Sean's other dramatic work on the page and with composition & sound design have been featured in productions put on by Playbuilders of Hawai'i, Kumu Kahua Theatre, and Hawaii Shakespeare Festival.

He is a member of the Dramatists Guild, ASCAP, the Consortium of Asian American Theaters & Artists, improvhi, and is founder of Kamamo House.

The Isle is Full of Noises

The Isle is Full of Noises is an identity play following William "Billy" Ka'iliha'o, a young Kanaka Maoli (Hawaiian) painter and university drop out. After having increasingly intense dreams where elemental spirits speak to him, Billy returns home to seek out answers from his culture and his 'ohana. But home becomes a place of conflict, when Billy inherits a portrait that everyone wants for their own. Legacy, colonization, and the artists' connection with nature are explored in this dreamy family drama.
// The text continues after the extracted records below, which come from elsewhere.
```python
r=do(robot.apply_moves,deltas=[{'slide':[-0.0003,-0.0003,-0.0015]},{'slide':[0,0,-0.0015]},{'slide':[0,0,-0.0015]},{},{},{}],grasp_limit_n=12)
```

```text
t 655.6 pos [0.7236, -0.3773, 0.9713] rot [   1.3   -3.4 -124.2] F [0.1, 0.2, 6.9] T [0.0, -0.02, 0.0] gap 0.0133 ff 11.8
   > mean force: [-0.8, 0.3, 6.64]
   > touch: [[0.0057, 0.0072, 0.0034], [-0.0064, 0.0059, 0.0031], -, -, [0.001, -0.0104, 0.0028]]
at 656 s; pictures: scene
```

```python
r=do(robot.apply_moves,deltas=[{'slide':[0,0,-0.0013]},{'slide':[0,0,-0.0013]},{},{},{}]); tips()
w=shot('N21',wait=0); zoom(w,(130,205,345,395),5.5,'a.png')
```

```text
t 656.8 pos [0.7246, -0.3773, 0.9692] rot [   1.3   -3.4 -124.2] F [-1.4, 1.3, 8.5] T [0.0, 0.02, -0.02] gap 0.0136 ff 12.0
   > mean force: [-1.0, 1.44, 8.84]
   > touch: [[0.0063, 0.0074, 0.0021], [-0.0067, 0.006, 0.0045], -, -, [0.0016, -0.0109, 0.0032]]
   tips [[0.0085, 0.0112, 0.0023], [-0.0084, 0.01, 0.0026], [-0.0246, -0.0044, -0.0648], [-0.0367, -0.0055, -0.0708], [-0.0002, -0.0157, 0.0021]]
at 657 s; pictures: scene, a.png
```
About Moki Bear Eagle/IGMU kiŋ na PAHA kiŋ

Hau mitakuyepi [hello relatives].

My name is Moki Bear Eagle, and I am an Oglala Lakota, raised from the Pine Ridge Indian Reservation of South Dakota. I am currently a professor at our tribal college. I originally began performing arts to overcome social anxiety, and I instantly found a love for performing. Yet I struggled to find stories and roles representative of my community from our own voice, so I decided to write them myself. I have performed these stories through theater in my community, and I am now on a journey to see these stories come to life not only in theater, but TV, film, and animation as well.

IGMU kiŋ na PAHA kiŋ

Tensions are skyrocketing in 1890 as the United States looks to make a statement against a peacefully surrendering band of the Lakota tribe. Amidst this, a young black cat is befriended by a young Lakota girl and finds himself intertwined with an important destiny.